- Goripalayam, Madurai Goripalayam, Madurai, Tamil Nadu
- Coordinates: 9°55′58.8″N 78°07′44.4″E﻿ / ﻿9.933000°N 78.129000°E
- Country: India
- State: Tamil Nadu
- District: Madurai
- Elevation: 158.72 m (520.7 ft)

Languages
- • Official: Tamil, English
- • Speech: Tamil, English
- Time zone: UTC+5:30 (IST)
- PIN: 625002
- Telephone code: +91452*******
- Other neighbourhoods: Madurai, Sellur, Alwarpuram, Tallakulam, Simmakkal, Yanaikkal, Thathaneri, Koodal Nagar, Anna Nagar, Nelpettai, Keelavasal, South Gate
- Corporation: Madurai Municipal Corporation
- District Collector: M. S. Sangeetha, I. A. S.
- LS: Madurai
- VS: Madurai
- MP: S. Venkatesan
- MLA: G. Thalapathi
- Website: https://madurai.nic.in

= Goripalayam, Madurai =

Goripalayam is a locality situated in Madurai city of Madurai district in the state of Tamil Nadu in the peninsular India.

== Details ==

It is located with the geographic coordinates of in Madurai. There is an important junction of roads such as Albert Victor bridge road, Allhagar Kovil road, Panagal road and Kalpalam road, in Goripalayam. At the intersection of these roads, there is a memorable statue for Pasumpon Muthuramalinga Thevar, late freedom fighter and twentieth century political leader. Mattuthavani Bus Stand, Madurai which is 4 km from Goripalayam, serves the people who travel to and fro Madurai from various places of Tamil Nadu by road transport. There is a road flyover project parallel to the existing Albert Victor bridge to connect Tallakulam (Tamukkam junction) and Nelpettai via. Goripalayam. This flyover with a length of about 2 km will be constructed with an estimated amount of ₹190.4 crore.

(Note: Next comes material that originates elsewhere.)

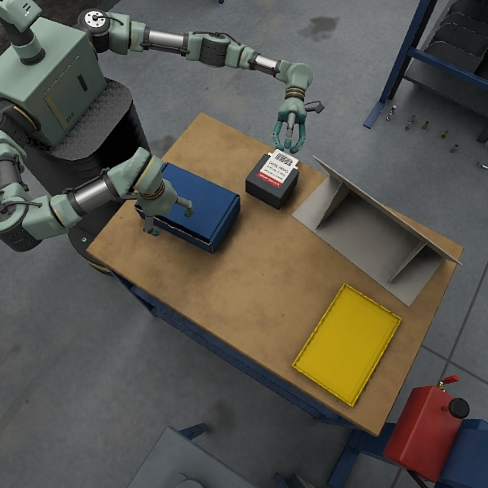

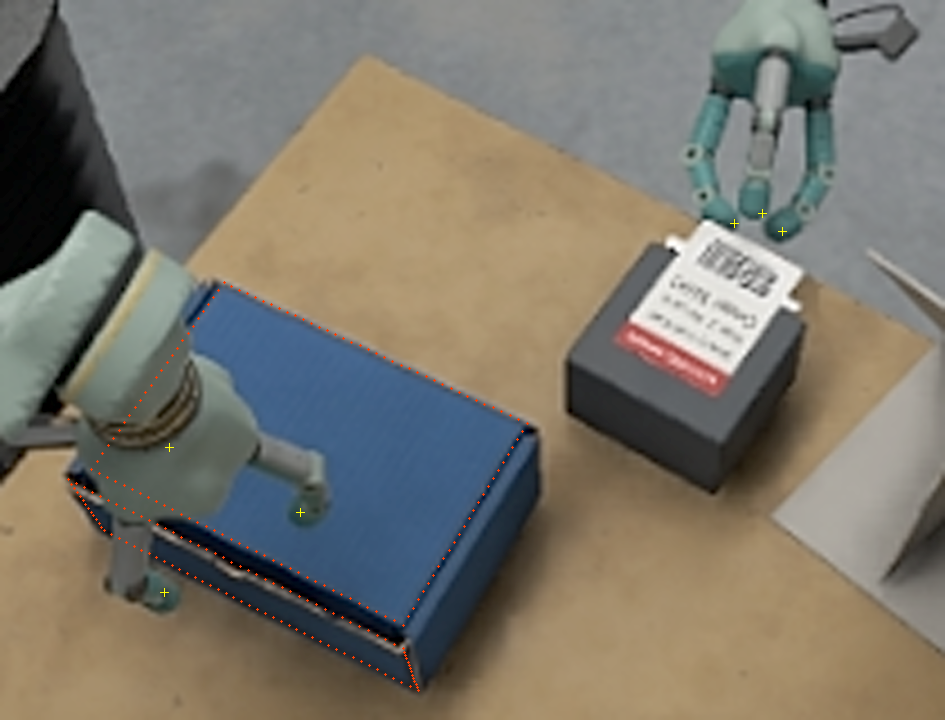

Goripalayam is located at about 4 km from Madurai Junction railway station and at about 16 km from Madurai Airport which is at Avaniapuram.

There are two educational institutions in Goripalayam viz., Sri Meenakshi Government Arts College for Women and American College.

There is a State Government medical facility, Government Rajaji Hospital, in Goripalayam.

== Religion ==
Located at about 2 km from Goripalayam, there is a historical Hindu temple viz., Meenakshi Temple.

At the heart of Goripalayam is built a worshipping place for Muslims named Goripalayam Mosque.

== Politics ==
Goripalayam area falls under the Madurai North Assembly constituency. Also, this area belongs to Madurai Lok Sabha constituency.